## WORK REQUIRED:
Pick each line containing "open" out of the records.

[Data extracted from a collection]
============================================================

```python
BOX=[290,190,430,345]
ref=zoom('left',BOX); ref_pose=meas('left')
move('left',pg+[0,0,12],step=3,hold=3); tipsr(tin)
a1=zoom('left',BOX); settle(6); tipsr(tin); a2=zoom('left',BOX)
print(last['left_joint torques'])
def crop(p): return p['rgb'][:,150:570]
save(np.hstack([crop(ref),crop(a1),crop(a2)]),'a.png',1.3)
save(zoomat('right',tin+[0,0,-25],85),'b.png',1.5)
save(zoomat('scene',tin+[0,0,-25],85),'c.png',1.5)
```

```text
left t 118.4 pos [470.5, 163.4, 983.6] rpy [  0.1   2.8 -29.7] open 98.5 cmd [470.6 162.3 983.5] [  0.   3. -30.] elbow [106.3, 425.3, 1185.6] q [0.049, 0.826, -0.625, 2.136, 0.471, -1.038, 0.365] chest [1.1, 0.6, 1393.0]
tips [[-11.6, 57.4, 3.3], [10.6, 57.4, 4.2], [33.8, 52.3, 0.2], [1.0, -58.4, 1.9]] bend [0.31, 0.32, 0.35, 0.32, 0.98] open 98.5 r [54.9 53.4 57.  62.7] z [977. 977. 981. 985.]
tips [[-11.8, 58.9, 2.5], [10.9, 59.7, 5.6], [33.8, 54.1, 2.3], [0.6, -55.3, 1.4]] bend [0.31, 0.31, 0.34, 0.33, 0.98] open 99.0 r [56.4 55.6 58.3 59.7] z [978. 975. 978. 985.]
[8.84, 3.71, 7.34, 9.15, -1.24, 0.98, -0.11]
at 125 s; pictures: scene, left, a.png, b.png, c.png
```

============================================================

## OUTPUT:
left t 118.4 pos [470.5, 163.4, 983.6] rpy [  0.1   2.8 -29.7] open 98.5 cmd [470.6 162.3 983.5] [  0.   3. -30.] elbow [106.3, 425.3, 1185.6] q [0.049, 0.826, -0.625, 2.136, 0.471, -1.038, 0.365] chest [1.1, 0.6, 1393.0]
tips [[-11.6, 57.4, 3.3], [10.6, 57.4, 4.2], [33.8, 52.3, 0.2], [1.0, -58.4, 1.9]] bend [0.31, 0.32, 0.35, 0.32, 0.98] open 98.5 r [54.9 53.4 57.  62.7] z [977. 977. 981. 985.]
tips [[-11.8, 58.9, 2.5], [10.9, 59.7, 5.6], [33.8, 54.1, 2.3], [0.6, -55.3, 1.4]] bend [0.31, 0.31, 0.34, 0.33, 0.98] open 99.0 r [56.4 55.6 58.3 59.7] z [978. 975. 978. 985.]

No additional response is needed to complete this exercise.